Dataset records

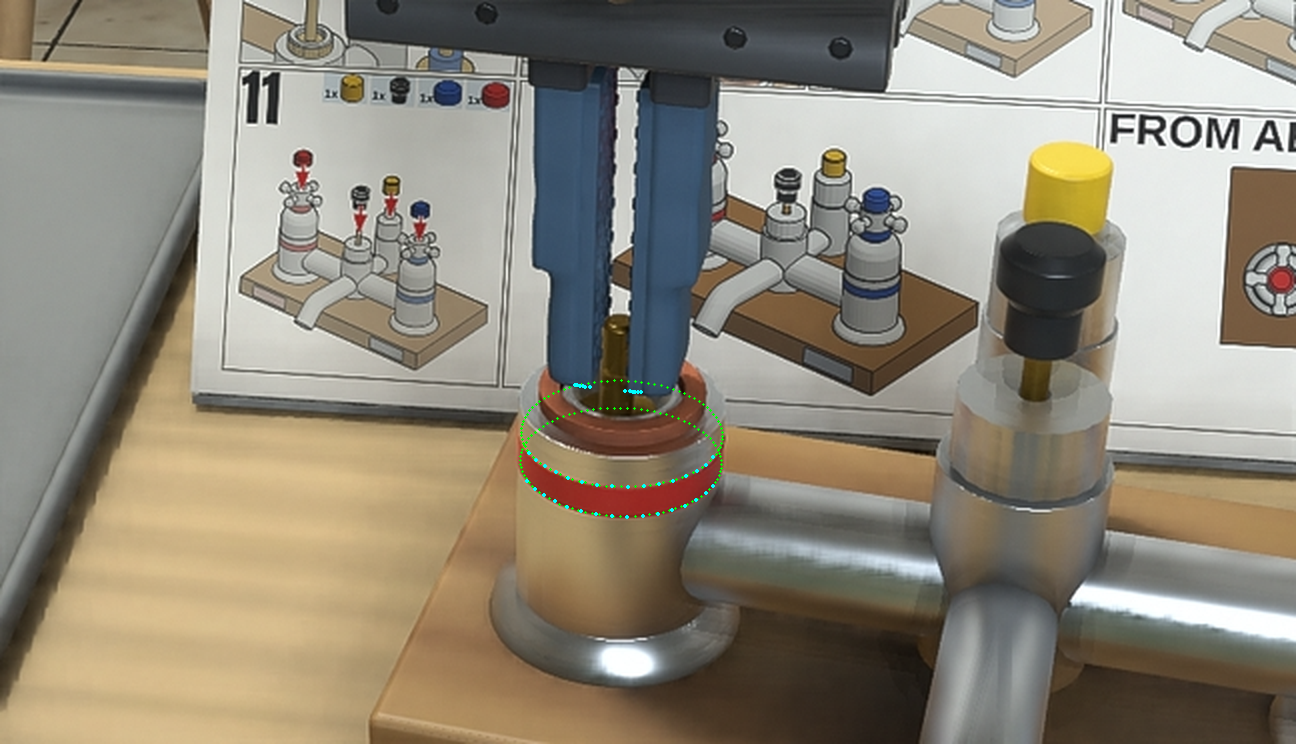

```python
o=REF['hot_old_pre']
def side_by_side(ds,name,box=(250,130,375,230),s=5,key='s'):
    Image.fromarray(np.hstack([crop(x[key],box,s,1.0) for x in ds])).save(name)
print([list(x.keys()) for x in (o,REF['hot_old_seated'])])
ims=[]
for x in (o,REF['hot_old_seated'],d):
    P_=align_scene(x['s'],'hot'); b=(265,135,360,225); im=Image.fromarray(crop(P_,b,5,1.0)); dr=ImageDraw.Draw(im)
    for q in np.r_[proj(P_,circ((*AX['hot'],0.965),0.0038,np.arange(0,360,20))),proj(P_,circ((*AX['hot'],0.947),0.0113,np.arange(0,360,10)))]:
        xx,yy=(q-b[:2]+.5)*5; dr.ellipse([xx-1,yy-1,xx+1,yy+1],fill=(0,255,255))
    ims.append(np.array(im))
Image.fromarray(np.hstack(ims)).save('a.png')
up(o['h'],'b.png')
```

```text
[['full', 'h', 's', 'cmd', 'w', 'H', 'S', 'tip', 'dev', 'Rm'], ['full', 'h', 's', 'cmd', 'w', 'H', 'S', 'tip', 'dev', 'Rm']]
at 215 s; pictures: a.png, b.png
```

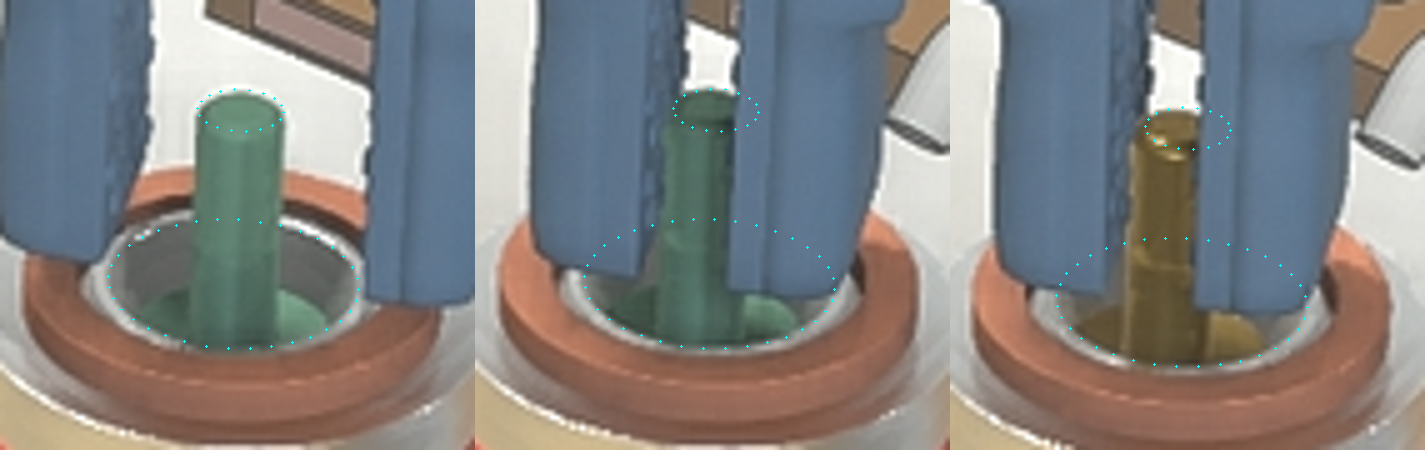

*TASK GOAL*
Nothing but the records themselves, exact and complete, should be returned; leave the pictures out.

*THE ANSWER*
```python
o=REF['hot_old_pre']
def side_by_side(ds,name,box=(250,130,375,230),s=5,key='s'):
    Image.fromarray(np.hstack([crop(x[key],box,s,1.0) for x in ds])).save(name)
print([list(x.keys()) for x in (o,REF['hot_old_seated'])])
ims=[]
for x in (o,REF['hot_old_seated'],d):
    P_=align_scene(x['s'],'hot'); b=(265,135,360,225); im=Image.fromarray(crop(P_,b,5,1.0)); dr=ImageDraw.Draw(im)
    for q in np.r_[proj(P_,circ((*AX['hot'],0.965),0.0038,np.arange(0,360,20))),proj(P_,circ((*AX['hot'],0.947),0.0113,np.arange(0,360,10)))]:
        xx,yy=(q-b[:2]+.5)*5; dr.ellipse([xx-1,yy-1,xx+1,yy+1],fill=(0,255,255))
    ims.append(np.array(im))
Image.fromarray(np.hstack(ims)).save('a.png')
up(o['h'],'b.png')
```

```text
[['full', 'h', 's', 'cmd', 'w', 'H', 'S', 'tip', 'dev', 'Rm'], ['full', 'h', 's', 'cmd', 'w', 'H', 'S', 'tip', 'dev', 'Rm']]
at 215 s; pictures: a.png, b.png
```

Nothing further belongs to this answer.